Homework
- Writing Minutes
- Freewriting (The narrator was running late and just showed up to a story already in progress. S/he doesn't know who the heroes and villains are or even what genre the story is.)
- Continue working on your suspense piece. (This can be either a non-fiction essay or a short fiction story.) We will cover one more element of suspense next week. Your rough draft is due Oct. 19.
Class Review
Suspense occurs when there are two possible and equally (or nearly equally) outcomes in a narrative. However, just because the ending is in doubt doesn't mean that an audience will feel suspense; there are some things that a writer can do to help create a feeling of suspense in their readers.
- Put sympathetic characters in peril. Peril can be as extreme as life and death or it can be less intense, like having a dream or desire thwarted. What's at stake isn't as important as how much an audience cares for a character.
- Focus on what could and not necessarily what does happen. In any situation the number of paths of action, bad and good, which can happen are innumerable and that creates anxiety. In reality, there is only one path of action which actually occurs. Choices create suspense.

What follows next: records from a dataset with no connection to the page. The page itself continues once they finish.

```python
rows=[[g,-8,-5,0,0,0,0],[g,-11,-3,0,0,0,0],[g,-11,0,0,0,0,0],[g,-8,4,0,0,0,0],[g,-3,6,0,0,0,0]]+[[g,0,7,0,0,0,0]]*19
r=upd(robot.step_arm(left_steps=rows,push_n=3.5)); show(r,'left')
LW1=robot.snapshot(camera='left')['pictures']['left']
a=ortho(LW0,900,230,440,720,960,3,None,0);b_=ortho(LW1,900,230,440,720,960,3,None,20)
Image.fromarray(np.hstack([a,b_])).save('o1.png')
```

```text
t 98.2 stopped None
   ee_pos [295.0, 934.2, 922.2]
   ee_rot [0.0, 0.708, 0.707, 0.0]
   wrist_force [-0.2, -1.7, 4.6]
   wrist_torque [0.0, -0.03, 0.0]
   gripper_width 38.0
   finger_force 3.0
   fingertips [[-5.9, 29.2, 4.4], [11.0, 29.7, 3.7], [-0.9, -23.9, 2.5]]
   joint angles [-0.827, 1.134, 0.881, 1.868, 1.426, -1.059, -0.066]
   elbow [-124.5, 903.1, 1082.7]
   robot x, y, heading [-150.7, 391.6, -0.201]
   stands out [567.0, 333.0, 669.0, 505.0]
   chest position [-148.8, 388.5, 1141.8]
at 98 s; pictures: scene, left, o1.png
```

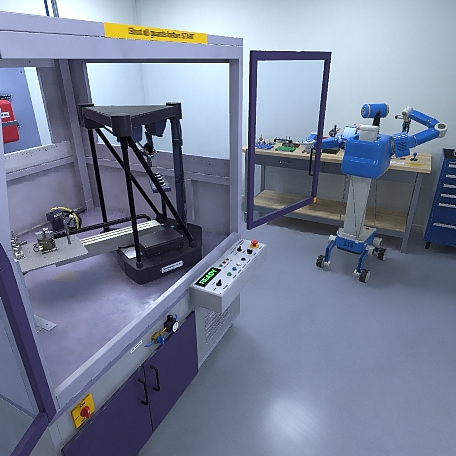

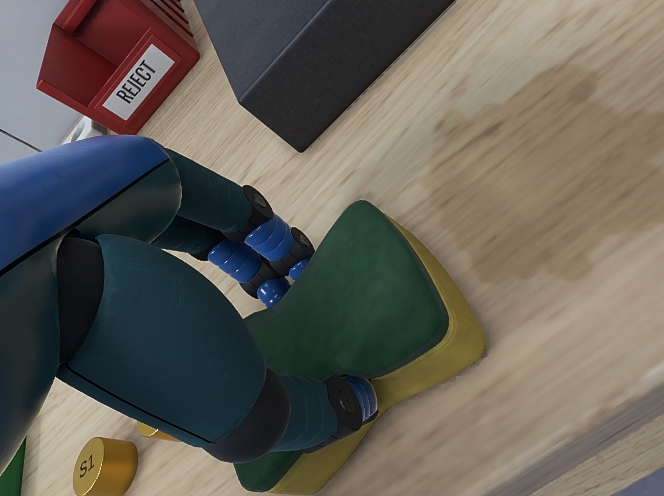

- Limit your narrator. While you as a storyteller are essentially omniscient, you need to keep secrets from your audience. Eventually you will have to give away all the secrets in a story, but a good way to do that is to limit the perspective of the narrator and let the characters reveal secrets themselves in their own time.
- Don't focus on violence. Remember, what could happen is suspense. To much gore will alienate an audience.

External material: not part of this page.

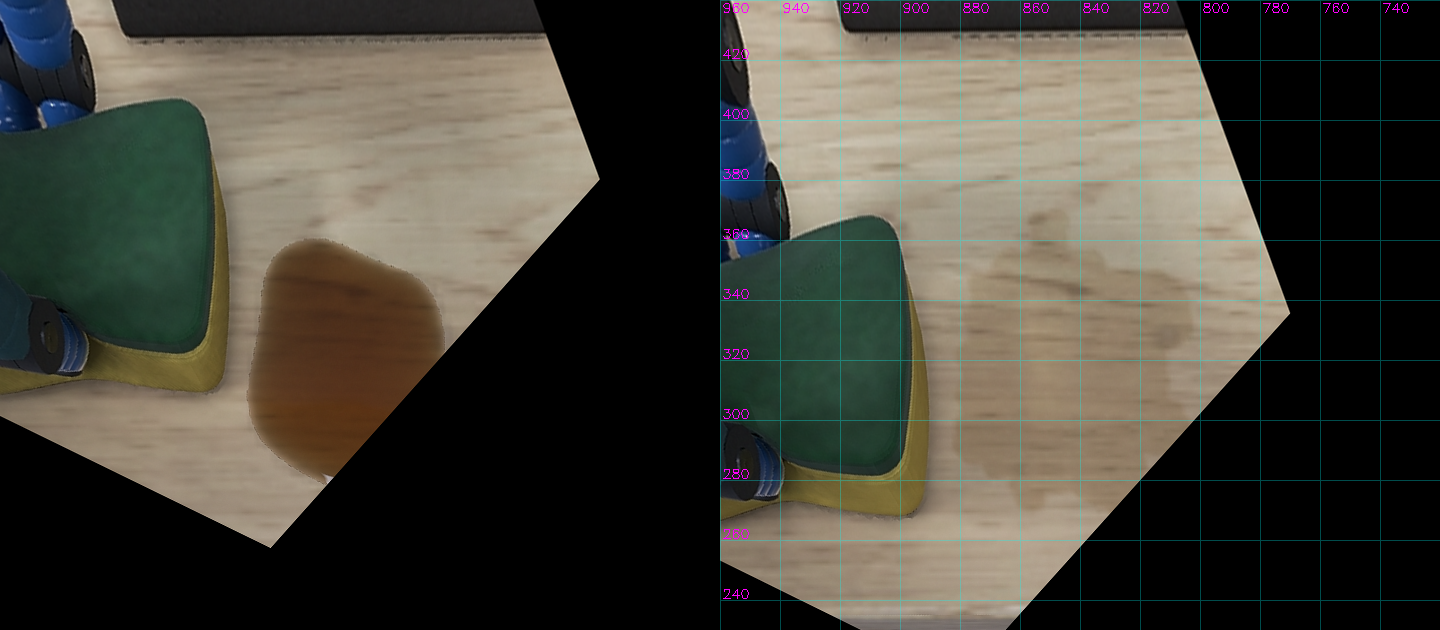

- Anticipate your audience. What questions will your audience have at each point in your story? Be sure they are answered or there is a clear reason why they cannot be answered at this point in the story (or ever). Readers of suspense like to solve puzzles and find loopholes. Puzzle your story out before your readers.
Alfred Hitchcock is the master of suspense in cinema. If you have the inclination Rear Window, Notorious, and Vertigo are great examples of how to create suspense.